Reorganize Existing Bus Lines

I love solutions that don’t cost any money. This isn’t a case of getting something for nothing (that just doesn’t happen) but getting a lot more out of our existing budget. Houston just showed the way by reorganizing its bus routes in a smart way:

The old system, like many bus routes in the United States, expended a lot of resources on very low-ridership routes for the sake of saying there’s “a bus that goes there.” The new plan says that the focus should be to provide reasonably frequent service on routes where reasonably frequent service will attract riders. That does mean that some people are further than ever from a transit stop. But it means that many more Houstonians will find themselves near a useful transit stop.

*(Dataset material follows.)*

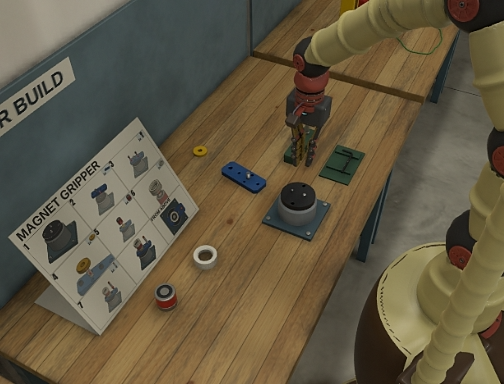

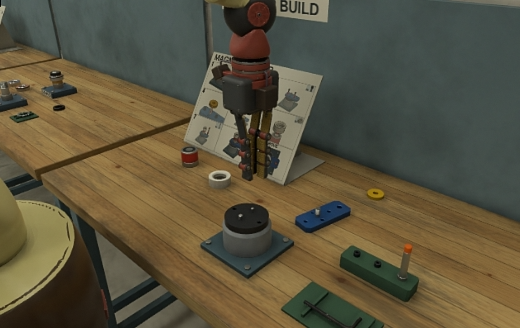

Just check out the before and after maps. I’ve often heard advocates of light-rail claim that we need it because there is no bus route that does not connect place A to place B. But this is, after all, an easily solvable problem without building light rail. In Houston, the difference is amazing and it didn’t cost the city any more money. Now that’s smart growth.

Bus-Rapid Transit

Bus-rapid transit (BRT) has real cost-benefit advantages over other more expensive modes. You can build an equivalent mode of transit at a far cheaper price. Montgomery County has already moved forward tentatively in this area. I hope they will continue.

Build Only What We Can Afford to Maintain

The key lesson from Metro is that transit systems take a lot of money to operate and to maintain. Governing recently highlighted an even more disastrous example from the Boston area. Though Boston is a slow-growing area, it embarked on very fast paced transit growth that it could not afford either to build or to maintain. Beyond the system’s collapse this winter:

Today the MBTA owes nearly $9 billion in debt and interest, which translates into more than one-quarter of its operating revenue going to debt service. And since money that should have funded maintenance had to be diverted to the legally mandated expansions, the system faces an estimated $5 billion maintenance backlog.

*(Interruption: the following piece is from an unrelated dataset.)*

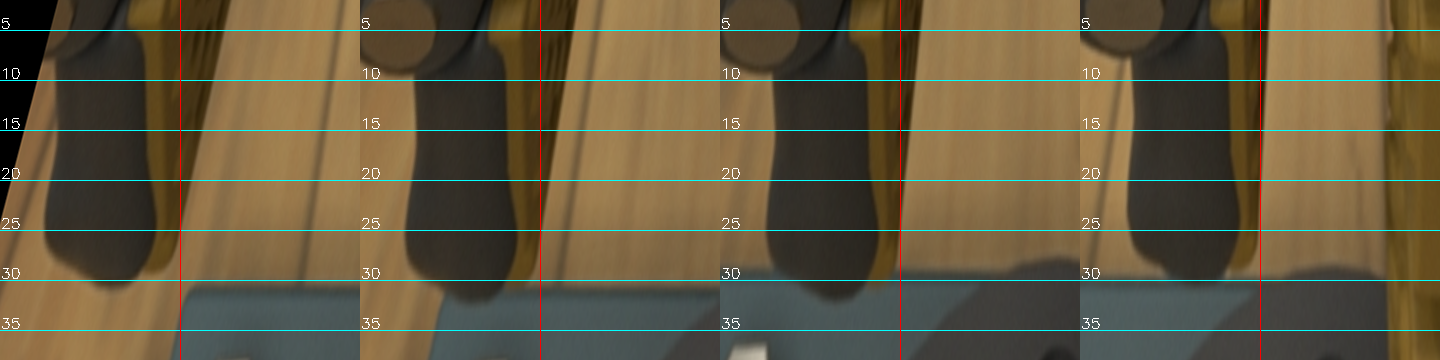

This doesn’t mean we shouldn’t build anything. It means that we need to spend smart because money is always tight and we need to build future operation and maintenance costs into the plan before we begin construction.

Final Word

The point of this series was not just to discuss how and why we arrived in our current cul-de-sac of overly expensive projects but how we can get out of it through transit that provide more in the way of transit and economic benefits at a much lower cost and will be more sustainable over the long term.